前段时间重看许知远采访俞飞鸿的视频,中年男人面对女神,也不偏执地追问人生意义了,语气温柔,竟带着宠溺和好奇:“你从什么时候开始发现自己是美的?”
俞飞鸿回答,从发现一些人对待自己和别的女孩态度不一样的时候。
漂亮的女孩受到区别对待,她们知道自己漂亮了;不漂亮的女孩受到区别对待,她们知道自己不够漂亮了
这些“区别”,或许是照相时站在第一排和最后一排的区别,或许是在和异**谈时的表情恭维或冷漠,或许是上司是否给出的机会,或许是丈夫的薪资,或许是男朋友面对吵架时的态度,甚至是专柜小姐偶尔流露出的艳羡或傲慢的神情。
这些“区别”会让她们把自己划分在一个领域,彼此之间越来越远,或许就会得出“因为不够好看所以诸事不顺,以至于人生失败”的逻辑,是不是变得漂亮了,就会被很多人喜欢,然后拥有幸福快乐的人生?
可变“漂亮”的路,就像黄金铺成的独木桥,太贵又太窄了。市面上太多的护肤品、整容广告,都在告诉女孩,这样才算美的,付出的钞票都会变成胶原蛋白回到你脸上。
“GQ报道”曾经采访过削骨医生张笑天,张医生说来找他的求美者有很多,但他只接受那些“知道自己要什么的人”。为了让自己拥有“巴掌脸”而来的女孩数不胜数,她们忍着可能有瘫痪风险的疼进行手术,也要变成她们觉得“美”的样子。
很多美容医疗机构把这些求美的女孩称为“顾客”—你给我钱,我给你美。
但张笑天称她们为“患者”—要做手术,还没病吗?
“大部分的患者有心结。”张医生说,来找他的很多女孩,因为自己脸型不好看而自卑,照片靠PS(修图),不敢见人,不敢恋爱,害怕被周围人嘲笑,甚至因此患上抑郁症,差点自杀。
可让人无奈的是,美的标准一直在变。张医生说十年前很多人带着范冰冰的照片来面诊,五年前,照片上的人变成了Angelababy,偶尔是杨幂,这几年赵丽颖的最多。
他自己也觉得好笑:“谁火就整成谁,这种求美者一味盲从,缺乏自我认知。我肯定是不给做手术的。”
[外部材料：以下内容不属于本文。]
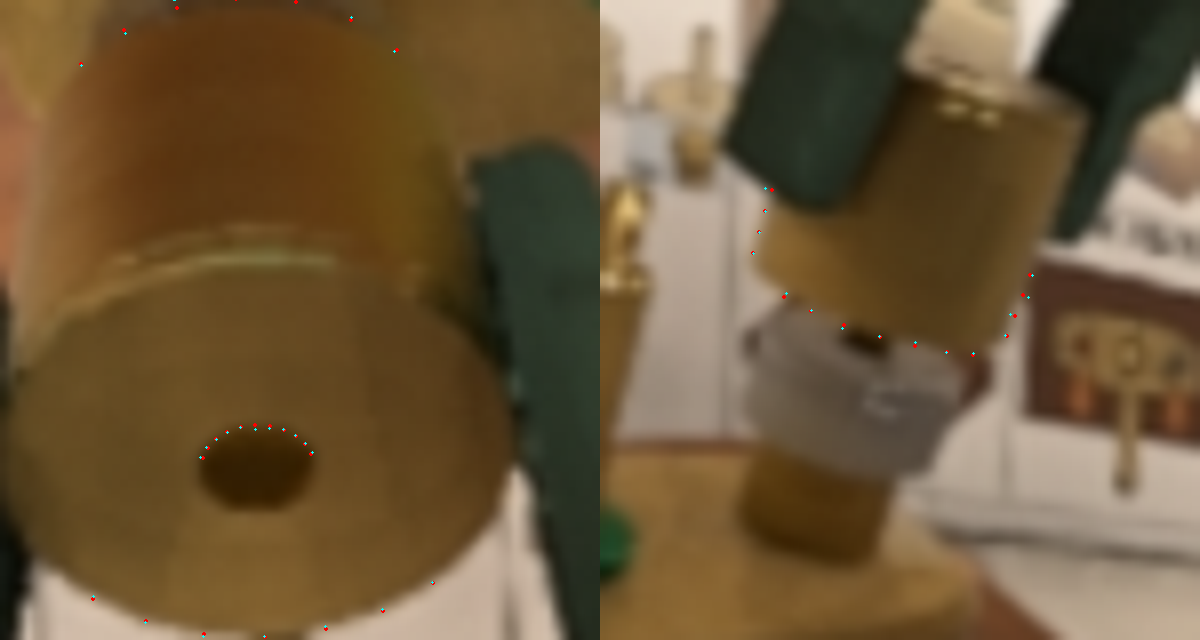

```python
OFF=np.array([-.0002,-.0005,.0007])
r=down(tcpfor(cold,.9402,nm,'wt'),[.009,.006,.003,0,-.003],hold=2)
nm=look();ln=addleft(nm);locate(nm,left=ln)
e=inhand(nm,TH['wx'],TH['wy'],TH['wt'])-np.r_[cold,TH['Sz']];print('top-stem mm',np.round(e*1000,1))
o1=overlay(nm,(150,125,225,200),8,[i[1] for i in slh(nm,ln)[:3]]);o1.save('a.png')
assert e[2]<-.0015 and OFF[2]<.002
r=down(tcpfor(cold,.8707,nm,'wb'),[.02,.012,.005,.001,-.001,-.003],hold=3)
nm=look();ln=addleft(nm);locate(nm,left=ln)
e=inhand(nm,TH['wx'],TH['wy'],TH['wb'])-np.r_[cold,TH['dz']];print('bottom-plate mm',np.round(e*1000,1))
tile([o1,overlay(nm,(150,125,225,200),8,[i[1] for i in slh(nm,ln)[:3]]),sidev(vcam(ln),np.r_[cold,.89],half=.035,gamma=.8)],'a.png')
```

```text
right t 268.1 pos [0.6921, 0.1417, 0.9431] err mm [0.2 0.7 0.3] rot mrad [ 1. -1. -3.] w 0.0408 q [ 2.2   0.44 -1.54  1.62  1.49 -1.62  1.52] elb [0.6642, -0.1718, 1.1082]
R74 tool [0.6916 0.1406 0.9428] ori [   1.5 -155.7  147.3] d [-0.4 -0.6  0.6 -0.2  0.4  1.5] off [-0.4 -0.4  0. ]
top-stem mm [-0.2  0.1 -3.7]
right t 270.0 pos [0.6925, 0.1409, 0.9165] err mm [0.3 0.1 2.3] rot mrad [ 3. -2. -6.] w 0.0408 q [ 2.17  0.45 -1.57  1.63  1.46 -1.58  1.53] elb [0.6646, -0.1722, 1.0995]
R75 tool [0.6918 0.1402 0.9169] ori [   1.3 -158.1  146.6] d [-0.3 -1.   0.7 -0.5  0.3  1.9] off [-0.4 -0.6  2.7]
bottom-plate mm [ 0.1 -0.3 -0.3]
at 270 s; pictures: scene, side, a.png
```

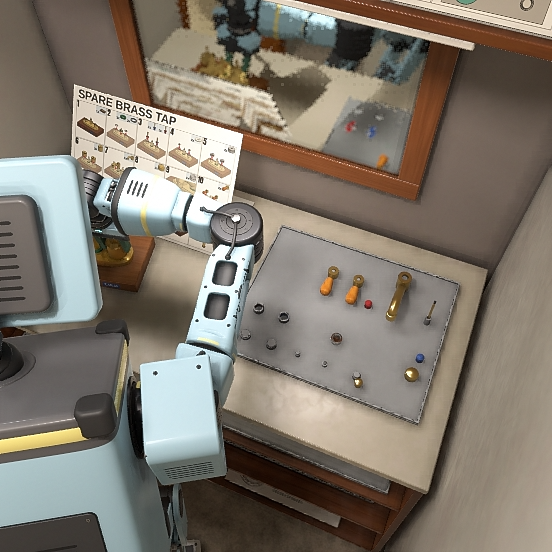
在他的医院里,做双眼皮需要六千元,做下颌骨五万起,来这里求美的人不都是家里有钱的中产阶层,还有很多是收入不高,但是愿意贷款的年轻女孩。有很多面对医美群体的贷款公司开出条件:“二十二岁以上,有固定工作的,信誉度尚可,贷个十万没什么问题,然后分期慢慢还吧。”
为了美,付出漫长的时间还贷,或许她们自己也不知道要多久才能把这笔钱还完,但矢志不渝地相信:
只要我变美了,这一切都会好起来的。
“丑+穷”,是当代女孩不能接受的人生bug(漏洞)。
除了一部分有钱的人可以支撑自己改变之外,大部分的人还处在既不满意自己的长相,又暂时无法改变的困扰里。
或许我们需要整的不仅仅是长相,还有审美观。或许越来越多的人承认了“消费降级”,是不是也该稍微“审美降级”一下呢?
不再用一些莫须有的标准苛责自己,并且把自己生活里大部分的失意时刻与“外貌”结合在一起。五十一岁的周慧敏好美,美得像少女一样,但我们一定要为了让自己看起来像周慧敏而疯狂地折腾自己吗?
少女是美,但不是美的唯一标准。美不美?你得先建立自己的标准。
有太多因为觉得自己不够漂亮而被拖累、会前路坎坷、人生失败的女孩。
接受自己本来的样子,是所有改变的开始。要逃避,也不要失落,先接受自己的所有,把自己放在一个很低的位置,再从自己本来的基础上一点一点地去改善,去变好,慢慢地开出花来。
用我一个对“科学变美”很有研究的朋友的话来说:“要把自己的生活和明星、网红的生活分开来看。大家根本不是一个次元的。在现实生活里,绝对是能力比多出来的那点美貌更重要。
“空有美貌并想借此晋级,只会在生活里处处碰壁,哪怕尝到甜头,也不过是短暂的错觉。”
你需要做的,是在有落差的时候,不看朋友圈,不刷微博,关上手机。专心面对你的那一张课桌、一套试卷、一份考研试题、一张工作报表、一份PPT(幻灯片)、一份计划书、一份文字稿,认真地做好你该做的事情,毕竟在社交网络之外,能力比美貌更有说服力。